Study of flutter instability using the actuator line method for wind energy harvesting devices

TL;DR

This study evaluates the actuator line method's ability to predict flutter instability in wind energy devices, comparing different models to classical theories and highlighting the importance of specific terms for accuracy.

Contribution

It introduces a modified ALM that includes pitch-rate and non-circulatory terms, improving flutter prediction accuracy in aeroelastic simulations.

Findings

Classical ALM does not accurately predict flutter.

Including pitch-rate and non-circulatory terms improves predictions.

Proper ratio of ALM parameters is crucial for accurate results.

Abstract

The suitability of the actuator line method (ALM) to predict flutter instability is theoretically studied by employing a two-dimensional linear model of the ALM undergoing harmonic motion.

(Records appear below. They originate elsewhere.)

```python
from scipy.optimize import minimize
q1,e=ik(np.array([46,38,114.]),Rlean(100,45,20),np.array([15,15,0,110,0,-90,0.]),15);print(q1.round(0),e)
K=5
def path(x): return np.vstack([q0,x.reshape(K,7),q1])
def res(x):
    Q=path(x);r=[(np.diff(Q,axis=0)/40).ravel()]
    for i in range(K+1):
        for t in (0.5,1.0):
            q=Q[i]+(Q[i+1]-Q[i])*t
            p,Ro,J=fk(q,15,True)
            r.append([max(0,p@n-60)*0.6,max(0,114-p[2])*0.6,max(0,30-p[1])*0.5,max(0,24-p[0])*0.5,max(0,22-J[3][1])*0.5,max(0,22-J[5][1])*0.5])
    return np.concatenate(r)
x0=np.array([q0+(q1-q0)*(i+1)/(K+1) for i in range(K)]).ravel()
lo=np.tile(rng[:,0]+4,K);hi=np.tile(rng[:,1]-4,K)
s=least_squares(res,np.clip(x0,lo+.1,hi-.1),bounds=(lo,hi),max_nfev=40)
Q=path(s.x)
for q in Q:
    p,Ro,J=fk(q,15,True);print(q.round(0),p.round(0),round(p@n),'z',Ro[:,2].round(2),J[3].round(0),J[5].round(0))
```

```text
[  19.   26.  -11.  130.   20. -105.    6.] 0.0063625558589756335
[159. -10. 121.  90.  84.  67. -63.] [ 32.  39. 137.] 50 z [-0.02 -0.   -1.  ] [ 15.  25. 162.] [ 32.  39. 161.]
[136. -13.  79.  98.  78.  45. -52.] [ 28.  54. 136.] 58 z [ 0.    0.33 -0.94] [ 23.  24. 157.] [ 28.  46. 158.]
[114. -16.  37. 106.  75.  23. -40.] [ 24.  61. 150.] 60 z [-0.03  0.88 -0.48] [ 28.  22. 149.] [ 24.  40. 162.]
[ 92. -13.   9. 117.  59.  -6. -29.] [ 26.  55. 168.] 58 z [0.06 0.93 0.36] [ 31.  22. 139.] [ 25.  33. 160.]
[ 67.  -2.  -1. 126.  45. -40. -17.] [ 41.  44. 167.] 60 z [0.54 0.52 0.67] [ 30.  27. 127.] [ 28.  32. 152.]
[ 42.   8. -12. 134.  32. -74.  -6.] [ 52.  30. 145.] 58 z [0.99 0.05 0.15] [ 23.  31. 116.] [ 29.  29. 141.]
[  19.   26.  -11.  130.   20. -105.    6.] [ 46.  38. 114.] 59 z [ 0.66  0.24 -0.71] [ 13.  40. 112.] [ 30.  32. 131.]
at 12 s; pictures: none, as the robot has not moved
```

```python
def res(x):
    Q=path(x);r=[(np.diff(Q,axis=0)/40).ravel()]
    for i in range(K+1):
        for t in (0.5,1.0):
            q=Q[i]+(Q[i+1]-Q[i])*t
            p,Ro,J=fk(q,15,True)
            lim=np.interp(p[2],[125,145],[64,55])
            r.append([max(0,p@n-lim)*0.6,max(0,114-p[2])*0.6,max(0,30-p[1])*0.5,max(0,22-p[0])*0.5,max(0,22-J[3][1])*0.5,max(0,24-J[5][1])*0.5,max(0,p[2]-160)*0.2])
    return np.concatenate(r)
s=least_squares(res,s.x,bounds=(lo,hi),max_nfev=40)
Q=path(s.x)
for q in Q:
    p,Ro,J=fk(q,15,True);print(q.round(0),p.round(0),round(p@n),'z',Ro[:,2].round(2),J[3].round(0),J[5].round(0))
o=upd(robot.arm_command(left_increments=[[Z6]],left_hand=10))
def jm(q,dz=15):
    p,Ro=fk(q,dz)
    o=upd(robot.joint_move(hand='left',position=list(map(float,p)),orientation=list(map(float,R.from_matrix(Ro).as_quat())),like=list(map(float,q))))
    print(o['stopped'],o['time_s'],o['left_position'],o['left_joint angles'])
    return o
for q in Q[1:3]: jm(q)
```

Three different analytical models of the ALM, including or not the non-circulatory and pitch-rate terms, are compared to Theodorsen's theory. First, classical methods using Theodorsen's function are employed to calculate reference values of flutter velocity and frequency. Then, the theoretical response of the ALM is predicted by replacing Theodorsen's function in the lift and aerodynamic pitching moment models with the corresponding complex function that relates the lift calculated by an unsteady ALM and the quasi-steady lift in harmonic motion. This method is applied to an airfoil typical section and to an energy harvesting device based on aeroelastic vibrations of an airfoil. From the results, it is possible to conclude that the classical ALM does not accurately predict flutter. However, we show that an ALM that considers the pitch-rate and non-circulatory terms has the capability to reproduce the results of classical methods if the ratio between ALM smearing parameter and chord is carefully chosen. These results can guide aeroelastic simulations of energy harvesting devices, large horizontal-axis wind turbines and fixed-wing aircraft.